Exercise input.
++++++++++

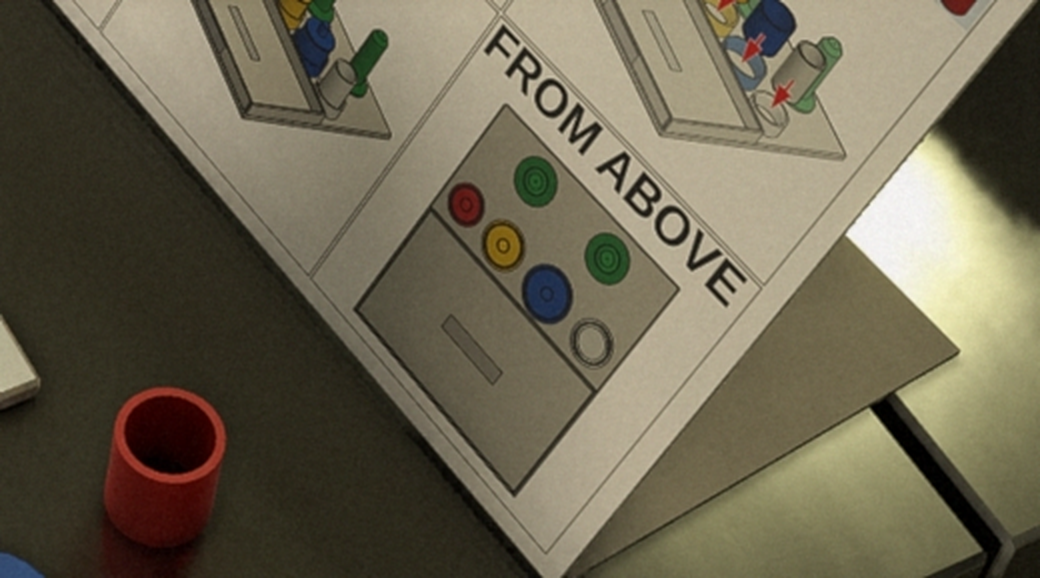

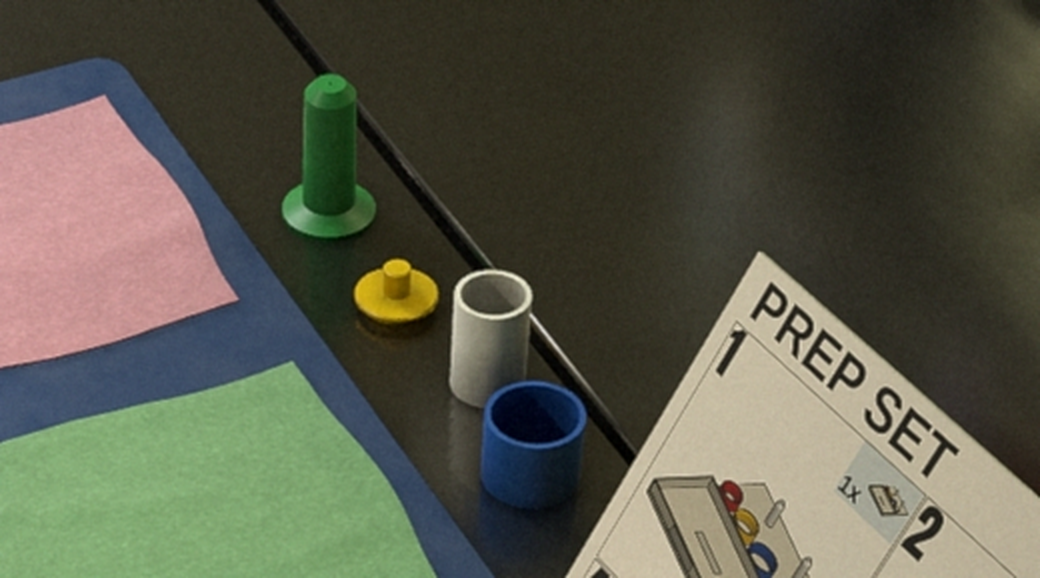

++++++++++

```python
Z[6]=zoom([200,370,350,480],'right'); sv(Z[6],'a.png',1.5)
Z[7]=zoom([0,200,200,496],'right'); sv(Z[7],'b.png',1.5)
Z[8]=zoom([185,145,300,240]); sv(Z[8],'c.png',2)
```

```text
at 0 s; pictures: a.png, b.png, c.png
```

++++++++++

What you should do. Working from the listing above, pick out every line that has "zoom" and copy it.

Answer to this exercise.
Z[6]=zoom([200,370,350,480],'right'); sv(Z[6],'a.png',1.5)
Z[7]=zoom([0,200,200,496],'right'); sv(Z[7],'b.png',1.5)
Z[8]=zoom([185,145,300,240]); sv(Z[8],'c.png',2)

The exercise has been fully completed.